Выбрать главу

«Здесь живёт Павлов, а не Левенсон».

Павлов — это и был доктор Иван Иваныч.

Мне открыла женщина с ребёнком на руках и, всё время шикая, спросила, что мне нужно. Я сказал. Она, всё шикая, сказала, что доктор дома, но, кажется, спит.

— Всё-таки постучи, — шёпотом сказала она. — Наверно, не спит.

— Не сплю! — закричал откуда-то доктор. — Кто там?

— Какой-то мальчик.

— Пусть войдёт.

Я в первый раз был у доктора и удивился, что в комнате такой беспорядок. На полу, вперемешку с пакетами чаю и табаку, валялись кожаные перчатки и странные красивые меховые сапоги. Вся комната была завалена открытыми чемоданами и заплечными мешками. И среди этого развала со штативом в руках стоял доктор Иван Иваныч.

— А, Саня! — весело сказал он. — Явился. Ну, как дела? Живёшь?

— Живу.

— Отлично! Кашляешь?

— Нет.

— Молодец! А я, брат, о тебе статью написал.

Я думал, что он шутит.

— Редкий случай немоты, — сказал доктор. — Можешь сам прочитать, в номере семнадцатом «Врачебной газеты». Больной Г. Это, брат, ты. Считай, что прославился. Правда, пока ещё в качестве больного. Но всё впереди.

Он запел: «Всё впереди, всё впереди!» — и вдруг накинулся на самый большой чемодан, захлопнул и сел на него, чтобы он лучше закрылся.

Должно быть, доктор собирался уезжать из Москвы. Я хотел спросить, куда он едет, но решил сперва узнать, почему у него на двери написано, что здесь живёт он, а не Левенсон.

Доктор засмеялся.

— Иван Иваныч, почему у вас на двери написано, что здесь живёте вы, а не Левенсон?

— Потому что здесь живу я, — сказал он. — А Левенсон живёт в соседнем доме. У него номер восемь, и у меня восемь. А ворота общие. Понял?

— Понял.

Доктор очень много говорил в этот день.
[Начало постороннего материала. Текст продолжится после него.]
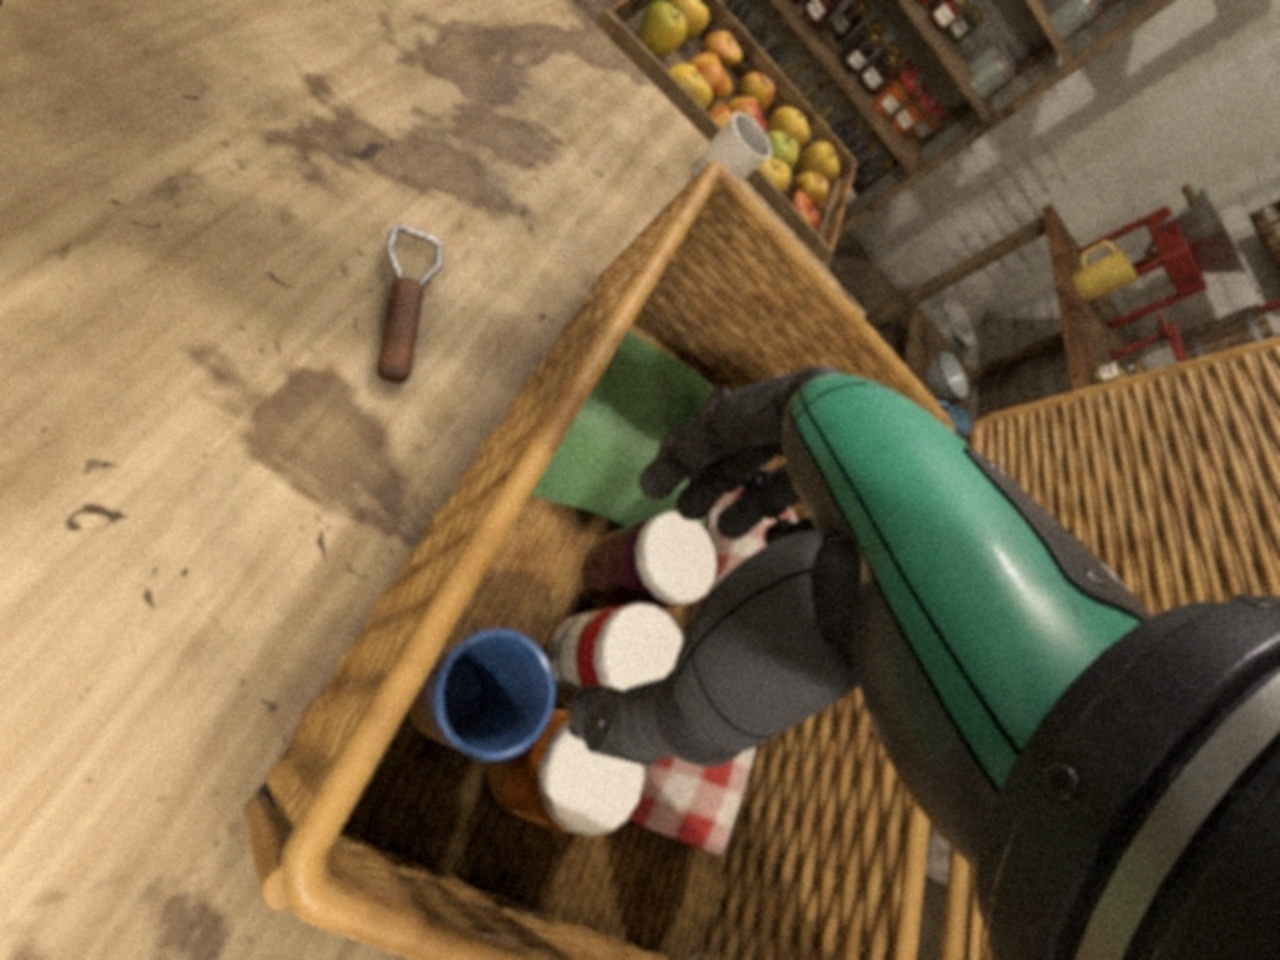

Таким весёлым я его ещё не видел. Вдруг он решил, что нужно что-нибудь мне подарить, и подарил кожаные перчатки, старые, но ещё очень хорошие, застёгивающиеся на ремешок. Я стал было отказываться, но он без разговоров сунул мне перчатки и сказал:

— Бери и молчи.

Нужно бы поблагодарить его за перчатки, но я вместо благодарности спросил:

— Вы куда это собрались? Уезжаете?

— Уезжаю, — ответил доктор. — На Крайний Север, за Полярный круг. Слыхал?
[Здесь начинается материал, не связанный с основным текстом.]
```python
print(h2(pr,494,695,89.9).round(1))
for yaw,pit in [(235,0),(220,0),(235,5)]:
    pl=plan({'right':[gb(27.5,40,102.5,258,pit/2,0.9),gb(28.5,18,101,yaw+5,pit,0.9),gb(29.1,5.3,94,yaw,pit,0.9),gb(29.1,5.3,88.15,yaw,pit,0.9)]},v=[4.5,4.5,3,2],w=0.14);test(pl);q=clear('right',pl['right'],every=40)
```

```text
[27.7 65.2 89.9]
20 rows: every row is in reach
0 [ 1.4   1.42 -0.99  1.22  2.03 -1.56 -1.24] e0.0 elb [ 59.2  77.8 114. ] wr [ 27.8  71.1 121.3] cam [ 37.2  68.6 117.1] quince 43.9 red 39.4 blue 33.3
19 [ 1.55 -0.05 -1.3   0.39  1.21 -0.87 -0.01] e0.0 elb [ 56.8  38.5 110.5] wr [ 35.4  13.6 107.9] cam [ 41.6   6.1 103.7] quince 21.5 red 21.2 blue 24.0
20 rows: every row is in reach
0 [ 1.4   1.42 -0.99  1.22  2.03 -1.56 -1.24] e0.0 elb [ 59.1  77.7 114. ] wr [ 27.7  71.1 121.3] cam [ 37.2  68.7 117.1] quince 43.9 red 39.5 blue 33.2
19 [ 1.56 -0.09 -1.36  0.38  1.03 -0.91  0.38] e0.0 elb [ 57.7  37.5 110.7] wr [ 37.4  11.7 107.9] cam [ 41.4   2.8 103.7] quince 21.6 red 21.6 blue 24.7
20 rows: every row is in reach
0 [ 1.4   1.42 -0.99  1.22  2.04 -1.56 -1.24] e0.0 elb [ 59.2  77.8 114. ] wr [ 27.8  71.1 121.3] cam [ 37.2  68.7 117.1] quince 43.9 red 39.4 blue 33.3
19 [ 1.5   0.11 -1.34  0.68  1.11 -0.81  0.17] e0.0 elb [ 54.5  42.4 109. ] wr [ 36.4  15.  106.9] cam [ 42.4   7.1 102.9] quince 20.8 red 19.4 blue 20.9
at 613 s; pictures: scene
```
Я смутно вспомнил письмо штурмана дальнего плавания.

— Слыхал.

— Ну вот. У меня там, брат, невеста осталась. Знаешь, что это такое?

— Знаю.

— Врёшь. Знаешь, да не понимаешь.

Я стал рассматривать разные странные штуки, которые он брал с собой: меховые штаны с треугольным кожаным задом, какие-то металлические подошвы с ремнями и так далее. А доктор, укладывая, всё говорил. Один чемодан ни за что не закрывался, и он взял его за верхнюю крышку и опрокинул на кровать. При этом большая фотографическая карточка упала к моим ногам. Это была уже довольно старая, пожелтевшая карточка, согнутая в нескольких местах. На оборотной стороне было написано крупным, круглым почерком: «Судовая команда шхуны «Св. Мария». Я стал рассматривать карточку и, к своему удивлению, нашёл Катиного отца. Да, это был он! Он сидел в самой середине команды, скрестив руки на груди совершенно так же, как на портрете, висевшем у Татариновых в столовой. Но доктора я не нашёл на карточке и спросил, почему его нет.

— А это потому, брат, что я не плавал на шхуне «Святая Мария», — затягивая ремнями чемодан и страшно пыхтя, сказал доктор.

Он взял у меня карточку и подумал, куда бы её положить.

— Один человек оставил — на память.

Я хотел спросить, кто этот человек, не Катин ли отец, но он уже положил карточку в книгу и книгу — в заплечный мешок.

— Ну, Саня, — сказал он, — мне пора. А ты пиши, что делаешь и как себя чувствуешь. Имей, брат, в виду, что ты — экземпляр интересный!

Я записал его адрес, и мы простились.

Домой я пошёл пешком и по пути сделал небольшой крюк — послушать громкоговоритель на Тверской. Это был первый в Москве громкоговоритель. Он был очень интересный, но немного слишком орал и напомнил мне поэтому Гришку Фабера в трагедии «Настал час».

Когда я подходил к детдому, шёл уже одиннадцатый час, и я немного боялся, что двери уже закрыты. Ничего подобного! Двери открыты, и во всех окнах свет. Что случилось?